Midlife is not too late to change - your reading lists, anyway

February 06, 2005|By SUSAN REIMER

I'M FINE. No, really. Everything's fine. Seriously. No, but thanks for asking."

I've been saying that a lot, lately.

To friends, who call out of the blue. To neighbors, who drop by with casseroles. To my family physician, who called just to "chat." To the police department's suicide intervention squad.

I wrote a column a couple of weeks ago about women in midlife as the target audience for a new publishing niche.

I listed just a few of the books out there for those of us who have shuttled the last child to college and are supposed to be reinventing ourselves for the second half of life.

Then, I proceeded to offer a brief survey of those books, most of which were working overtime to sound cheerful about this time in a woman's life.

The theme of many of these books was that women should use this time to follow their muse. But a heck of a lot of them described midlife as a time when people look back with regret at all the things they have not accomplished and look toward, well, death.

Some of these books talked about how death becomes a certainty in the near term for people who pass the watershed age of 50. It is no longer some event in the far distant future. And it is difficult to cope with this awareness.

I didn't find these books to be particularly uplifting, and so, neither was the column. But I didn't imagine that so many friends and readers would jump to the conclusion that I was ready to jump off a bridge.

"Wow. Thanks for the downer," wrote one of my readers.

"What on earth is wrong with you today?" asked another. She suggested hormones, an anti-depressant or "a good roll in the sack."

"I think you need help," wrote still another reader, who said she was grateful to have made it to 50 because her mother did not.

"I was morbidly fascinated by the article and couldn't quit reading until I finished every word," wrote one disappointed reader, who expected a punch line at the end of the column.

Those who weren't trying to pull me in off the window ledge were castigating me for not being more upbeat about a time in life that they were busy enjoying.

"I feel more vibrant, sexier, prettier and much healthier than I have in a long time," wrote the reader who was 50 and glad of it.

I felt like I should follow columnist Dave Barry's lead and step away before too many people started saying, "You used to be funnier."

But it wasn't me talking in that earlier column. It was the authors of these books, one of whom suggested that women not ignore good grooming and makeup as they age. Sheesh.

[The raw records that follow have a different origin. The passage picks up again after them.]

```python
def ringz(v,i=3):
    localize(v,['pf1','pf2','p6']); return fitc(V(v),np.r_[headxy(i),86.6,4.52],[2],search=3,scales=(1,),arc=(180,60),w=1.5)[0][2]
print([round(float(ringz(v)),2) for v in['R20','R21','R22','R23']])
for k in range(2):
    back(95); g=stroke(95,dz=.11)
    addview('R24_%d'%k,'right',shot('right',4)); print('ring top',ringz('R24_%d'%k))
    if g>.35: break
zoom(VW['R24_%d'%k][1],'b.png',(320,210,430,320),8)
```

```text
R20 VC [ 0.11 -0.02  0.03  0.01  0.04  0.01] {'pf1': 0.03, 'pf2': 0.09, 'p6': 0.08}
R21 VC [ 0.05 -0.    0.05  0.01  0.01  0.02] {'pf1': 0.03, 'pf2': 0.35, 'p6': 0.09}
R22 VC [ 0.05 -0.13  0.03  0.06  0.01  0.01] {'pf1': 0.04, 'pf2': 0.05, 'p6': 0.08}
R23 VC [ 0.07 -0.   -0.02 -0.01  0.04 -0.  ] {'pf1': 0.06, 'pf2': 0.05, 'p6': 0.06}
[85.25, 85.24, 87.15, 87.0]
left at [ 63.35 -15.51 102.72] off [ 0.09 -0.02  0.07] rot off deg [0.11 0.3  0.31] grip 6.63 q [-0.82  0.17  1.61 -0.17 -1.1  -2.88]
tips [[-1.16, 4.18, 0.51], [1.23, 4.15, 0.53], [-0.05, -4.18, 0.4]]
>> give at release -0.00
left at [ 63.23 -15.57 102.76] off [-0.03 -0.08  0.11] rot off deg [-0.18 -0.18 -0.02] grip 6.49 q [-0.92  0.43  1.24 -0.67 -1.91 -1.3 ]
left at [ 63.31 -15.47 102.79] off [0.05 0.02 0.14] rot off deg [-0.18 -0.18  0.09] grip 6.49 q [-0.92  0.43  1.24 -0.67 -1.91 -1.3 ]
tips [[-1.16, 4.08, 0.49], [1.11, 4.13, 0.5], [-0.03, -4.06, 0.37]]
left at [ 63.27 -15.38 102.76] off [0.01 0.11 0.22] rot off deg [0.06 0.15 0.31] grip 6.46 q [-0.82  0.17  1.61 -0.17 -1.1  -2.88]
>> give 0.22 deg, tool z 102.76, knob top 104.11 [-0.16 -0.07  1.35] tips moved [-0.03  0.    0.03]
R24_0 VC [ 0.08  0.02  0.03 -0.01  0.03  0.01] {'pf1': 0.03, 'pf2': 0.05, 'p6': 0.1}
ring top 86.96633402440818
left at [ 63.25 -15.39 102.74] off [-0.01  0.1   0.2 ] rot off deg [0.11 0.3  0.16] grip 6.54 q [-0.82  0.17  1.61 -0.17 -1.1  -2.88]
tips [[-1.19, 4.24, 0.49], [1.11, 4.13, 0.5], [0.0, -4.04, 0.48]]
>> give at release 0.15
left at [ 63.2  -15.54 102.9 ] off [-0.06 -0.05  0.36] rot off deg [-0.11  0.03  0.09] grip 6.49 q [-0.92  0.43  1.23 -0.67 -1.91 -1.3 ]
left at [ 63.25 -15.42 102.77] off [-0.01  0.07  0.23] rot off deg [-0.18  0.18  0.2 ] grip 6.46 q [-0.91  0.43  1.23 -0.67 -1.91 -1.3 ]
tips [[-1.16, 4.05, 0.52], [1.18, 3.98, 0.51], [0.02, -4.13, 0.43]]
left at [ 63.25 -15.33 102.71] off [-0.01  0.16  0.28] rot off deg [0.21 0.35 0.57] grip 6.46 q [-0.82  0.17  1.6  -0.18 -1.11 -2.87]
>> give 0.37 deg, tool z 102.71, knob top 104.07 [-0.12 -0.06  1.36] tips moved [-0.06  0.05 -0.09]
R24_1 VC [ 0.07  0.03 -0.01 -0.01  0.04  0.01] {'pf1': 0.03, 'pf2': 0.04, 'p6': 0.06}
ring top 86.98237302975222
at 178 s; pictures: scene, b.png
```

I admit, I am having trouble coming to terms with the 50-year-old woman who looks back at me from every mirror in the house. (One of the authors suggests that we all embrace our "inner crone."). That's because, in my head, I am still the 30-year-old woman whom I came to consider my best self.

She was thin and naturally blonde and she looked younger than her years. She was an accomplished professional in a male-dominated field, and her dad was still around to think that she was amazing.

She had driven all over the country by herself and jumped on airplanes at a moment's notice to cover the most glamorous events. She was madly in love and ready to embark on the adventure of marriage and family.

And there weren't any books around to tell her that it was all downhill from here.

That's because everybody was 30 and self-confident back then. The "pig through the python" baby-boom generation was hitting its stride with a crescendo, and the publishing industry wasn't gearing up to tell us all how to reinvent ourselves before we die.

So, faithful readers, forgive me if my reading list did not make me good company on a recent morning.

And do not worry about me. I am fine. Really. No, really.

But I am going back to English mysteries.